I have some strange function: $s(n)=\min\{m\in {\mathbb N} \mid C_n^m\cdot e^{-m^3/(\ln m)^{10}}<1\}$ and I need to find asymptotics for it. I have a solution for this except one last step, I believe. So any help would be appreciated.
Solution is as follows: first we observe that $m = o(\sqrt n)$, in other cases ($m \ge \sqrt n$) exponent decreases much faster compared to growth of binomial coefficient. So, for the case of $m = o(\sqrt n)$ we could write following chain of (asymptotical) equalities:
\begin{align} C_n^m\cdot e^{-m^3/(\ln m)^{10}} & \sim \frac{n^m}{m!} \cdot e^{-m^3/(\ln m)^{10}} \\ &= e^{m \ln n - \ln m! - m^3/(\ln m)^{10}} \\ &\sim e^{m \ln n - m \ln m \cdot (1 + o(1)) - m^3/(\ln m)^{10}} \\ \end{align}
For last equation to be less than $1$, exponent argument should be less than/asymptotically equal to $0$:
\begin{align} & m \ln n - m \ln m \cdot (1 + o(1)) - \frac{m^3}{(\ln m)^{10}} \sim 0 \\ & \ln n - \ln m \cdot (1 + o(1)) - \frac{m^2}{(\ln m)^{10}} \sim 0 \\ & \ln n - \frac{m^2}{(\ln m)^{10}} \cdot (1 + o(1)) \sim 0 \\ \end{align}
And in the last equation I should find $m$ in terms of $n$. And I don't know how can I do that. May be I missed something on the previous steps and $(\ln m)^{10}$ could be removed somehow. But I cannot see a way to do that.
Thanks in advance for any ideas.
$\def\tfrac#1#2{{\textstyle\frac{#1}{#2}}}$ Your approach seems to be in the direct direction, but you need to do more work and be more rigourous, especially when using asymptotic expansions of binomial coefficients. You expanded $\log m!$ correctly keeping the asymptotic error term $o(1)$, but you didn't do the same for $n!/(n-m)!$, which isn't really correct.

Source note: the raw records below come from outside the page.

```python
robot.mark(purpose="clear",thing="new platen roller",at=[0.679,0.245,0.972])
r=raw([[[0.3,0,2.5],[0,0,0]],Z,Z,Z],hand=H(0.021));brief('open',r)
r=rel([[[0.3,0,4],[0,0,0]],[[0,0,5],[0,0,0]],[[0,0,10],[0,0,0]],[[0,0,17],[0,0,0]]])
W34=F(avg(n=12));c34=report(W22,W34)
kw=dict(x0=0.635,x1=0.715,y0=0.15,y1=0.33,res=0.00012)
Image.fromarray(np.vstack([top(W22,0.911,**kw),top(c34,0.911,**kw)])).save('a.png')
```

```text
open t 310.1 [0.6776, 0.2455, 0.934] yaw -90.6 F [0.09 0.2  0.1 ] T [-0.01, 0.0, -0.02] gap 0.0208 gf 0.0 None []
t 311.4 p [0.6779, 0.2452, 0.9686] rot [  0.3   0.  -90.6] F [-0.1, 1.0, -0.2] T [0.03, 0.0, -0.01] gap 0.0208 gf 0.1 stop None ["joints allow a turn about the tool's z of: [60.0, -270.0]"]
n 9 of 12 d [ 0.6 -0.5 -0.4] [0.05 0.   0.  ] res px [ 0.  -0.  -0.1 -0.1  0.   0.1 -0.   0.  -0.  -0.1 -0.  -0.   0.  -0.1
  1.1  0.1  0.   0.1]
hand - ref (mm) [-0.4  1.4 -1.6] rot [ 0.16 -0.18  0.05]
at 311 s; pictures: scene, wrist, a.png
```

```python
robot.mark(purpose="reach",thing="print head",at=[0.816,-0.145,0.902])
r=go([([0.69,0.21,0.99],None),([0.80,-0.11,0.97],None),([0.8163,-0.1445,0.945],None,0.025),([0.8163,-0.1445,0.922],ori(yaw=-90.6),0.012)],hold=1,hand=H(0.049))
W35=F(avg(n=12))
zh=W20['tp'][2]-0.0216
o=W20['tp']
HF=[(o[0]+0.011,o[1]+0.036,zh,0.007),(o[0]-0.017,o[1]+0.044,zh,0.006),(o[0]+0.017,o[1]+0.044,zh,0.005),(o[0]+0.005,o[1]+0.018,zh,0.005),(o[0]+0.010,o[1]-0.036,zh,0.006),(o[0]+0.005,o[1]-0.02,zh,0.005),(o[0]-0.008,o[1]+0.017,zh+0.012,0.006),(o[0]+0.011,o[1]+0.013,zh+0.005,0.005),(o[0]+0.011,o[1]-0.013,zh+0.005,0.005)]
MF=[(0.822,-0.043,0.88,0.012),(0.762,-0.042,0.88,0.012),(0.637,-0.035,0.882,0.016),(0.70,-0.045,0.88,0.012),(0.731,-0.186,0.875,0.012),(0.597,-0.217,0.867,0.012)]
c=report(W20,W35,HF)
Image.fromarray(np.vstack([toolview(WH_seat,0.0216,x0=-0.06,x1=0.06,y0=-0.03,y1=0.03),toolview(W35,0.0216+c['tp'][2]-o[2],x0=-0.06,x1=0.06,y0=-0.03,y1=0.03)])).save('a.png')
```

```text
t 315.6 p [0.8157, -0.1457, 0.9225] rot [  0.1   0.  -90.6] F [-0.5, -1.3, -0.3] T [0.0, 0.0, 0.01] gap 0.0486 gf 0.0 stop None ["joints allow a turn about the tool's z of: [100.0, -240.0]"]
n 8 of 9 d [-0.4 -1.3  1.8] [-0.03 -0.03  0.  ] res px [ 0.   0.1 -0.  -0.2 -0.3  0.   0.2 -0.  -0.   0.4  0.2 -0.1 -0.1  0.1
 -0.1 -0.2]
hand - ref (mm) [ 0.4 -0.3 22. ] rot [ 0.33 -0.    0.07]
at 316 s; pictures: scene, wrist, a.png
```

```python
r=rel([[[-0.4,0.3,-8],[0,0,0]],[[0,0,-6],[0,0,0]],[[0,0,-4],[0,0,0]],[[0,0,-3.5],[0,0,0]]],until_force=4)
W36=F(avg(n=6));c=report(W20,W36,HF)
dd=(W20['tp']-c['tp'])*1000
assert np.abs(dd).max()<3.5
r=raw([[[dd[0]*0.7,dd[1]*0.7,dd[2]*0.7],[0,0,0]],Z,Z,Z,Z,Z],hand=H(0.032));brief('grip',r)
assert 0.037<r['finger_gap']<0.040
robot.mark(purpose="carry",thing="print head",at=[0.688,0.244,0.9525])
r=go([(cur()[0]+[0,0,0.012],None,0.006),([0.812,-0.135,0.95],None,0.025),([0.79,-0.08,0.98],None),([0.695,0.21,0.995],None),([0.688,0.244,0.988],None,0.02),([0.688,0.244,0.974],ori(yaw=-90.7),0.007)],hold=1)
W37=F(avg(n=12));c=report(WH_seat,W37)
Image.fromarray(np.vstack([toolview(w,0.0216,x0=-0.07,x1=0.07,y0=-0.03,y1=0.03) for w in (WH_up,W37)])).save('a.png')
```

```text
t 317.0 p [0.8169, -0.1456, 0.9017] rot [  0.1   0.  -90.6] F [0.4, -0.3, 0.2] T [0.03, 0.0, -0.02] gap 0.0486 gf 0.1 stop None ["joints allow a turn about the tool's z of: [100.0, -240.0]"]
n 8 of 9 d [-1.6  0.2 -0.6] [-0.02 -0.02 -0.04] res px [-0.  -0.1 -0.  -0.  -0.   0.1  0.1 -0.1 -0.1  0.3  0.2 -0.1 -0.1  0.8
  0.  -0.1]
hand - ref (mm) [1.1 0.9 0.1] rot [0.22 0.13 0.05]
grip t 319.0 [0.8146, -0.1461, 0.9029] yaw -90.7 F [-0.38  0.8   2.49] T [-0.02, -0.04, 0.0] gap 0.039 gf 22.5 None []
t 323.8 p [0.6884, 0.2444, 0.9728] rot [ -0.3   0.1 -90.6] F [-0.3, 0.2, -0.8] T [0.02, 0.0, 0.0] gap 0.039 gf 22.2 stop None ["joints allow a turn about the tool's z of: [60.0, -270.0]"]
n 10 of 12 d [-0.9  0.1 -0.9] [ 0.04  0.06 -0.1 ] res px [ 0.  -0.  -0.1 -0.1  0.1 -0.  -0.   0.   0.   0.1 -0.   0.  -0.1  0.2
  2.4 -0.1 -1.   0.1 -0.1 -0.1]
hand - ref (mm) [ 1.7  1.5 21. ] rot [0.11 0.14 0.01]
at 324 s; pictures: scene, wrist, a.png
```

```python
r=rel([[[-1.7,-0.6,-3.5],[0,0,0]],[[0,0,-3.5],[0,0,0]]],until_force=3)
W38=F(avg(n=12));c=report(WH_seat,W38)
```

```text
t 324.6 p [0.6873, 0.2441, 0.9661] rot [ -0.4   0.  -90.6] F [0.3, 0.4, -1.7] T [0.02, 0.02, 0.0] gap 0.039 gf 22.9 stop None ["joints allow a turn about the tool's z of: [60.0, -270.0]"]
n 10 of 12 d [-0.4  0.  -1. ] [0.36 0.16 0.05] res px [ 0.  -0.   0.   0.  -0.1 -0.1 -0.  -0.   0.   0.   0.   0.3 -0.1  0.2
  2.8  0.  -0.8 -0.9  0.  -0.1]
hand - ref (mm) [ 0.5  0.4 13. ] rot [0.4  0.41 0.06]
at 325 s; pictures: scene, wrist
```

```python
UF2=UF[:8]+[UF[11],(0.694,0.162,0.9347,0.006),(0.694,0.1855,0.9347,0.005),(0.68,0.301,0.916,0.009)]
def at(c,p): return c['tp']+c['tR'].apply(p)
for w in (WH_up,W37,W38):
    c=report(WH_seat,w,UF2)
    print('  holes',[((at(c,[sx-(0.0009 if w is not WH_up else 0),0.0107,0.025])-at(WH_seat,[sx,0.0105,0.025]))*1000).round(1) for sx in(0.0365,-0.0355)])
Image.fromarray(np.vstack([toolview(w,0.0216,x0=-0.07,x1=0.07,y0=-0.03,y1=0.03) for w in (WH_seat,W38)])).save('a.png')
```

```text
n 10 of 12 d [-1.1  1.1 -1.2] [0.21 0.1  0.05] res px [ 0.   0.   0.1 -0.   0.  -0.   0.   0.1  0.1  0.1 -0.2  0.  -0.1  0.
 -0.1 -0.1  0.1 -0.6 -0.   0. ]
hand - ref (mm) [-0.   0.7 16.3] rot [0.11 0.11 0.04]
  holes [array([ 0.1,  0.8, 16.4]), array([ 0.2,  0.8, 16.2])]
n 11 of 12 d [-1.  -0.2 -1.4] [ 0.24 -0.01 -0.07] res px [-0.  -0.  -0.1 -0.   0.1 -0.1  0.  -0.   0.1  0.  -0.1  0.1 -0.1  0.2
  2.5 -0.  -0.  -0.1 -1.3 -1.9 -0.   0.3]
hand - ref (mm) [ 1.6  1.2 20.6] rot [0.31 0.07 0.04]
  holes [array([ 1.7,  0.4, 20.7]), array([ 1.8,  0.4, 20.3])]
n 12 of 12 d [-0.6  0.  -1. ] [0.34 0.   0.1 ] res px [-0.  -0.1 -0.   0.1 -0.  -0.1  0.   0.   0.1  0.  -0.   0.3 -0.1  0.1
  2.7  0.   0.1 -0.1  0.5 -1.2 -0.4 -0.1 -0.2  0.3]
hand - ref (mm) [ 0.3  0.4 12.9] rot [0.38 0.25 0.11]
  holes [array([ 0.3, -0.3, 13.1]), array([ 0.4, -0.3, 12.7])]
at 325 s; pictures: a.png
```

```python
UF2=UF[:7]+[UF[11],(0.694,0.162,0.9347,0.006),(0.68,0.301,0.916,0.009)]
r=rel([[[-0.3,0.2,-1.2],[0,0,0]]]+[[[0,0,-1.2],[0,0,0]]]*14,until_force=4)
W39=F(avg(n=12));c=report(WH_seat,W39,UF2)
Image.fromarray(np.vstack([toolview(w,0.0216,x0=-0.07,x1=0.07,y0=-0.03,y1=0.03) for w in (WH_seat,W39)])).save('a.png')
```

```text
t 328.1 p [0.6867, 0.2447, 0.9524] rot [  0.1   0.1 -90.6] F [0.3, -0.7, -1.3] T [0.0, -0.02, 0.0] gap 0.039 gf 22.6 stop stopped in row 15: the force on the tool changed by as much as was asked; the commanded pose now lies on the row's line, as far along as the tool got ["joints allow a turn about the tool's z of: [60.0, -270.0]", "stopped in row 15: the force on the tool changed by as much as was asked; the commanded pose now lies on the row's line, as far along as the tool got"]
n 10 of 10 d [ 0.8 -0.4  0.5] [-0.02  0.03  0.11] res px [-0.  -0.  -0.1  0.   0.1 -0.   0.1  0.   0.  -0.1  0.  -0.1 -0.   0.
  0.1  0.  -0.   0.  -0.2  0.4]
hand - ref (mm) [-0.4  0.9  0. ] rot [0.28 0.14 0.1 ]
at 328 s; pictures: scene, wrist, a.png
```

Especially you need to keep trying different asymptotic forms for $m$; if $m=o(n^\gamma)$ for every $\gamma>0$, the next thing to try is always some power of $\log n$.
Also, it is wrong to write $$ \text{anything} \sim 0, $$ because the definition of $f(x)\sim g(x)$ is $\lim_{x\to\infty}f(x)/g(x)=1$. The leading asymptotic term will be obtained from $$ \text{something} \sim m^3/(\log m)^{10},$$ but even after the leading term is found, the exponent will not be asymptotically constant, because of smaller terms, so expecting the exponent to be $\sim 0$ is wrong.
First, because $n$ is large, we can ignore the way $m$ is restricted to positive integers, and instead consider the equation $$ {n\choose m}e^{-m^3/\log^{10} m} = 1 $$ with real $m$ and $n$. Taking the logarithm of it, we get $$ \log\Gamma(n)-\log\Gamma(m)-\log\Gamma(n-m) = f(m), $$ where $f(m) = m^3/\log^{10}m$. Expanding using Stirling's formula, and simplifying gives the following equation that must be satisfied by $m$: $$ m\log(n/m) + O(m^2/n+m) = f(m). $$
Then proceed by trial and error. First, write $m\sim \rho n^\gamma$, $0<\gamma<\frac12$: $$ (1-\gamma)\rho n^\gamma\log n + O(n^\gamma+n^{2\gamma-1}) \sim n^{3\gamma}/\log^{10} n. $$ Clearly this cannot be solved (as you said), because it requires $\gamma=3\gamma$, $\gamma=0$, and we started with $\gamma>0$.
So, after some attempts, try the form $m\sim\rho (\log n)^\beta (\log\log n)^\delta$, which gives $$ \rho (\log n)^{\beta+1}(\log\log n)^\delta \sim \frac{\rho^3 (\log n)^{3\beta} (\log\log n)^{3\delta}} { (\beta \log \log n)^{10} }, $$ which can be solved for the unknowns.